Thapar illustrates the complexities of these processes for the general readers through a flowing prose. Indeed, parts of this book, such as the chapter on the theme of time with its distinctive conceptual variations in its relationship with cosmology, eschatology and historical consciousness in India, emanate from her own earlier original research and make available to a general audience ideas that are often restricted within close scholarly domains.

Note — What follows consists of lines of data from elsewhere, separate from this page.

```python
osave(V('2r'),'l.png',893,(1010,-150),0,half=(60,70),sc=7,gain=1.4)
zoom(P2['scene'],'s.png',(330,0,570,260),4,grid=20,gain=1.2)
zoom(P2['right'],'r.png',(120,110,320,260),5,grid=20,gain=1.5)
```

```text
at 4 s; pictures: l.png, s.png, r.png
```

The issues of selection, absorption, and bowdlerization open up a range of questions. Who selects what and for whom? What gets elided? What do selective endeavours in the conceptualization of "national culture" or "national heritage" mean for theories of knowledge? These questions are seductively simplistic. They often conceal the fact that one's encounter with the 'past' is scarcely an encounter without the intervention of the present from which she emerges or even the intermediate layers that separate that present from the past she seeks to retrieve. Chapter 4, entitled "Science as Culture", for instance, argues how claims about ancient scientific inventions are often truth-claims, at once dissociated from any understanding of a coherent methodology of science and oblivious of contextual background.

Chapters 5 and 6 discuss respectively the patriarchal and social exclusionary aspects of ancient Indian society. They do so, moreover, with reference to the socio-economic changes in different phases of early South Asian history, illuminating in the process the different strands and nuances. Thapar's engagement with the different ideas of culture, civilization, and heritage is worth merit in its own right. What adds a cutting edge to this book is at once her succinct and timely commentary on a range of these issues, combined with her valuable perspectives on pedagogic and institutional structures. The latter is reminiscent of the idea of culture, not merely in its ontological terms but also as configurations of teaching-learning processes and their institutional articulations that provide sites for generations within which to learn about methods of approaching the present and past.

Chapter 7, entitled "Knowledge as Heritage", strives to diagnose what Thapar sees as grave ills plaguing educational institutions in India which, she laments, "have neither been able to perform with success, their expected task of educating the public to make them responsible citizens, nor have they encouraged the non-conservative quality of thinking". A salvo such as this coming from a senior academic merits some serious attention.

Whither India studies? This deceptively simple question which the book primarily promises to engage with can be then meaningfully addressed only when all the above observations are borne in mind to the point that we also reflect in the process on the very foundational issues of the "purpose and function of education".